Not all retirees pine for the quieter charms of small-town life or rural New England. Charles W. Harris, professor of landscape architecture emeritus, lives in Watertown and has no plans to move—except, he hopes, into Cambridge. He and a group of eight others, including Paul Grayson, M.Arch.'56, and former MIT president Paul Gray, have formed a company called University Residential Communities, LLC. Their current goal is to create a network of 150 apartments owned by URC members within walking distance of the MIT campus whose residents would share communal space—possibly a library and business center within the building—as well as basic services such as food shopping, transportation, and cleaning services. URC already has 66 subscribers and is negotiating to take 150 units in a 23-story, 320-unit building to be erected on Third Street, in East Cambridge.

The 150 URC units would not comprise a continuing-care or assisted-living facility, Harris and Gray are quick to say, though the network would likely use MIT's health services. "This would move toward being a more intergenerational, community-building approach," Harris explains. "What we envision now is that people would have access to lectures, athletic facilities, and auditing classes, or maybe special courses that would appeal to residents." Gray says probable investors include "folks who are now living in the suburbs in homes that have appreciated enormously and are now too large for them—empty nesters—who want to reconnect with the MIT [and urban] community and reinvest their capital gains in something that is close to the campus," Boston, and the MBTA Red Line. MIT has been supportive and encouraging, says Gray, currently a professor of mechanical engineering and computer science, and has offered the use of meeting space, resources, and mailing lists for MIT-affiliated people older than 55. But the university would have no financial or other investment in the project.
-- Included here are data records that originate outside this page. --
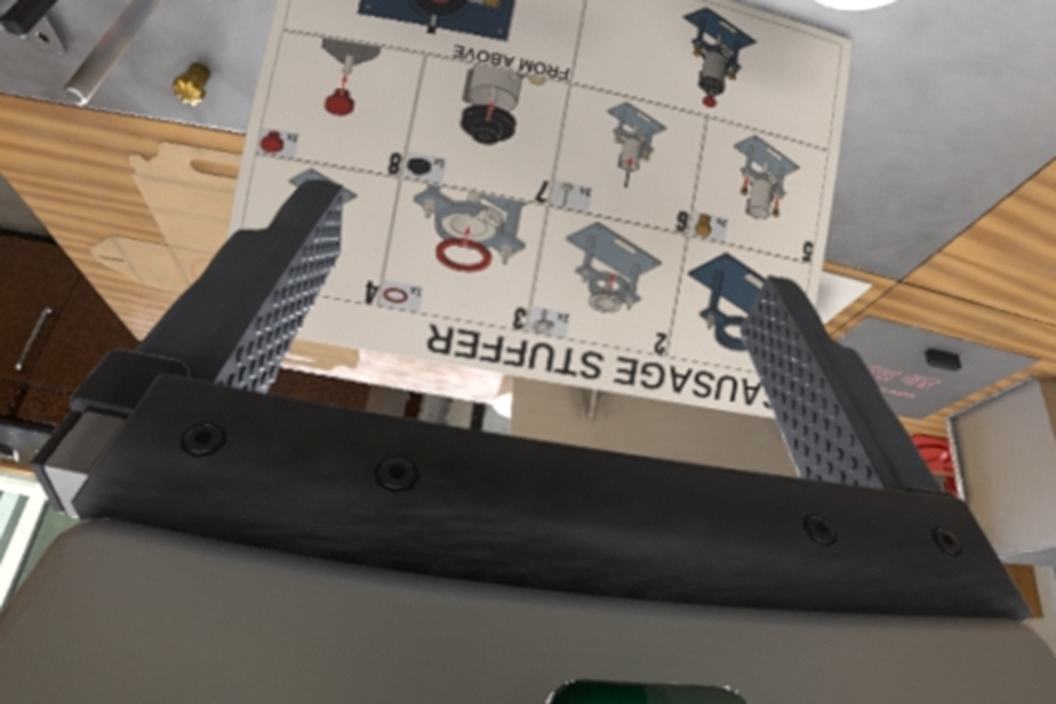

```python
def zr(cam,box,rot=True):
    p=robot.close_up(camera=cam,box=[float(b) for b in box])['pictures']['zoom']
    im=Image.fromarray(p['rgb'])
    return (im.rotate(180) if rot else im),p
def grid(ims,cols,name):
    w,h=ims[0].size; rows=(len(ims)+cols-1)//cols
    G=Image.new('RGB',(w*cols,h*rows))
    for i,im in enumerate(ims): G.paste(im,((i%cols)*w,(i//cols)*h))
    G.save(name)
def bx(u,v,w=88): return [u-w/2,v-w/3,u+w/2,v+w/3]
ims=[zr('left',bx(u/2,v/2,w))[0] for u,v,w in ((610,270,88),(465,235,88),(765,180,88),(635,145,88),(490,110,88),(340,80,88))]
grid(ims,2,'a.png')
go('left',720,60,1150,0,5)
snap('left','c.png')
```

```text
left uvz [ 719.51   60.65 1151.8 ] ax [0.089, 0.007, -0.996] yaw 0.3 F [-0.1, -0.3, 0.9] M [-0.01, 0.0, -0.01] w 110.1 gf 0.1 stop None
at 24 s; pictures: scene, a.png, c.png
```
Harris has researched existing university- and college-linked senior housing across the country and found many of them too far away from each other—and estranged from the under 55 population. "At the more isolated CCRCs, people are not interacting except with staff who are brought in," he reports. "I think people are going to start demanding more integrated communities in urban areas. While these CCRCs are providing marvelous alternative care for people who cannot or do not stay in their own homes, I think over the long term there can be more of the Beacon Hill Village or 'Harvard Square Village' idea of staying in a home and getting access to a richer menu of services, and I think people who move into such a community would find their lives more enriched than if they stayed in individual homes or apartments."
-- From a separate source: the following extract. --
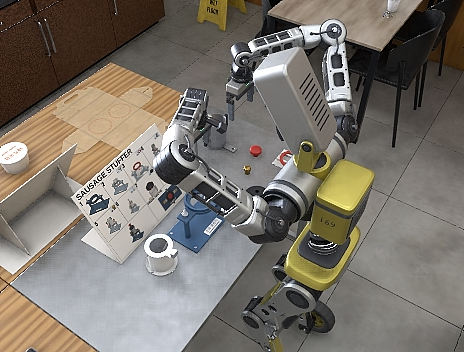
The unusual Beacon Hill Village in Boston is a nonprofit membership organization of older residents who live independently in neighboring homes, but who, as a group, contract for household services, transportation, shopping, niche services (such as computer instruction), and home healthcare (www.beaconhillvillage.org). Harris himself, a founding member of the nine-member group involved with URC, does not plan to move into one of the MIT apartments. But he would like to create a "Harvard Square Village" where residents could participate in University life without need of a formalized relationship. "People who have been in an academic community and want to remain there [as they age] are more used to interacting with younger people," Harris says. "Younger people are one of the main reasons you want to stay on."

 

Nell Porter Brown is the assistant editor of this magazine.